Introducing whole genome sequencing (WGS) into pediatric cancer research at diagnosis poses unique challenges related to informed consent. WGS requires tissue obtained prior to initiating treatment, when families may be overwhelmed with uncertainty and fear. Motivation to participate may be high without fully understanding the range of possible results, including secondary findings. Little is known about parental knowledge, attitudes, and beliefs about this type of research.

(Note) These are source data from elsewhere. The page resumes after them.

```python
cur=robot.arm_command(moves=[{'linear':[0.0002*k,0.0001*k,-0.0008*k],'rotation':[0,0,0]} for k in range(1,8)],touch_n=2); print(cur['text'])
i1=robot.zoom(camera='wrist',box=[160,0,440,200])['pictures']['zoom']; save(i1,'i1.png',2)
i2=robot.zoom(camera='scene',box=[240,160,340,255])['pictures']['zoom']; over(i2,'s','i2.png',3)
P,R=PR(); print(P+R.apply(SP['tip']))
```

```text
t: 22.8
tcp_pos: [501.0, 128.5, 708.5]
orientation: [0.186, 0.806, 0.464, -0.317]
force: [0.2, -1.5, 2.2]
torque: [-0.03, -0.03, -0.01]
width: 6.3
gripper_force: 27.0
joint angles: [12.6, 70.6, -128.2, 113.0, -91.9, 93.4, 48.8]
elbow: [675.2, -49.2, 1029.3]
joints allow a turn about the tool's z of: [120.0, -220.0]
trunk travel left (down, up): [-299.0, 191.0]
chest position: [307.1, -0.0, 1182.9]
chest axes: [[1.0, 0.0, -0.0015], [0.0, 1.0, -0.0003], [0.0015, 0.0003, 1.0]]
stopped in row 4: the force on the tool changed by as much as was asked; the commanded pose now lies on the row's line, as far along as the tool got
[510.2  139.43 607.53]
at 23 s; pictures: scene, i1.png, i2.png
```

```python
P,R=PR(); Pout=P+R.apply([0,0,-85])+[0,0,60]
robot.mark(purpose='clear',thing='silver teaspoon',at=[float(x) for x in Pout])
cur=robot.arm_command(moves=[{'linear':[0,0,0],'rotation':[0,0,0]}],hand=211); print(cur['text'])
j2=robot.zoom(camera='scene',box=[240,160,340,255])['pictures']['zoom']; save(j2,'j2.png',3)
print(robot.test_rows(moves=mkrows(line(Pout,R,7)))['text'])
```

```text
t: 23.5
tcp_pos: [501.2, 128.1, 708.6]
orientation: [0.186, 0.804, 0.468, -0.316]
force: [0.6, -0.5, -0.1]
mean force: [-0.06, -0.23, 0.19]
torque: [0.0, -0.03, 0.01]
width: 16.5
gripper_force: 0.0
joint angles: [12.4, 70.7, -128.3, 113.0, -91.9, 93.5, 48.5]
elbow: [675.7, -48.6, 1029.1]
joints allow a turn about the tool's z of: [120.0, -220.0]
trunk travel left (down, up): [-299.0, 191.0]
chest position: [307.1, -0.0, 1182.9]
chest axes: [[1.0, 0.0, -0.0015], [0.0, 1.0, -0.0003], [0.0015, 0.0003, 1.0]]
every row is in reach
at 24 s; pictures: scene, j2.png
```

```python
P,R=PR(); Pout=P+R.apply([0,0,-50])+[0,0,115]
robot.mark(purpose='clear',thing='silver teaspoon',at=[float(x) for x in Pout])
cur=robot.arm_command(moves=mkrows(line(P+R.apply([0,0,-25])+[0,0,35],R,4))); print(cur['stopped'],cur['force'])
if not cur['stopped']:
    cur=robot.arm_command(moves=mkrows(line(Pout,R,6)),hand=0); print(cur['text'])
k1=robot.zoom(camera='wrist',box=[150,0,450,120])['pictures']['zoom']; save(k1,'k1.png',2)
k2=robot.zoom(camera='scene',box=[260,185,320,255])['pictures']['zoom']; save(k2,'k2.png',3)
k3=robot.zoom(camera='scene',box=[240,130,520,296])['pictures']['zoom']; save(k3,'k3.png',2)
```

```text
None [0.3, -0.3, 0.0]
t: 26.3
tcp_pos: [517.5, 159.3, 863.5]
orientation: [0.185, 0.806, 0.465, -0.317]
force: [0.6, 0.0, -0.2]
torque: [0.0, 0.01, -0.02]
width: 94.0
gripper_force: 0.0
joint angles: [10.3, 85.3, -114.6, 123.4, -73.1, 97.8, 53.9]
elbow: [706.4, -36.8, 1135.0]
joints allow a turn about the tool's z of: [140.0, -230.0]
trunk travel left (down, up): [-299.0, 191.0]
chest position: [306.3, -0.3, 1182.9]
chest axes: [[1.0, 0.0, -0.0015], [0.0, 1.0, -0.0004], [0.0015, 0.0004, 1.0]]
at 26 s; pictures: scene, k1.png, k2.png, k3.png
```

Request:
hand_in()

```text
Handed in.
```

A qualitative study was conducted to investigate parental knowledge about genetic concepts and WGS, thoughts about the informed consent process, and preferences for secondary findings. Focus groups were conducted with parents/guardians of children with cancer and semi-structured interviews were conducted in a control group without cancer. All transcripts were analyzed using content analysis.
Four focus groups included 15 participants; eight semi-structured interviews included 10 participants. Basic knowledge about genetics was limited to heredity. Some knowledge of genomic analysis was present in 3/15 focus group participants. Major factors related to participation in WGS research were: (i) hope for their child and future children; (ii) no additional procedures; (iii) and protection of privacy. All favored a two-step consent process, first to store extra tissue from a diagnostic biopsy/resection, followed by consenting to WGS research, one-to-two months later. The desire to receive secondary findings was high among both groups, but there were individuals who did not want these results, fearing increased anxiety.
Parents/guardians of children with cancer have limited knowledge about WGS. A two-step consent process may improve their ability to provide meaningful informed consent.
在儿科癌症诊断研究中引入全基因组测序(WGS)带来了与知情同意相关的独特挑战。WGS需要在开始治疗前获取组织样本,而此时家庭可能因不确定性和恐惧而不堪重负。在没有充分理解包括次要发现在内的可能结果范围的情况下,参与的积极性可能很高。关于父母对这类研究的知识、态度和信念知之甚少。
进行了一项定性研究,以调查父母对遗传概念和WGS的了解、对知情同意过程的看法以及对次要发现的偏好。对癌症患儿的父母/监护人进行了焦点小组访谈,并对无癌症的对照组进行了半结构化访谈。所有访谈记录均采用内容分析法进行分析。
四个焦点小组包括15名参与者;八个半结构化访谈包括10名参与者。关于遗传学的基本知识仅限于遗传。15名焦点小组参与者中有3人对基因组分析有一定了解。参与WGS研究的主要因素包括:(i)对自己孩子和未来孩子的希望;(ii)无需额外程序;(iii)隐私保护。所有人都赞成分两步进行同意程序,首先是存储诊断性活检/切除的多余组织,然后在一到两个月后同意进行WGS研究。两组中对接收次要发现的意愿都很高,但也有一些人不想要这些结果,担心会增加焦虑。
癌症患儿的父母/监护人对WGS的了解有限。分两步进行的同意程序可能会提高他们提供有意义的知情同意的能力。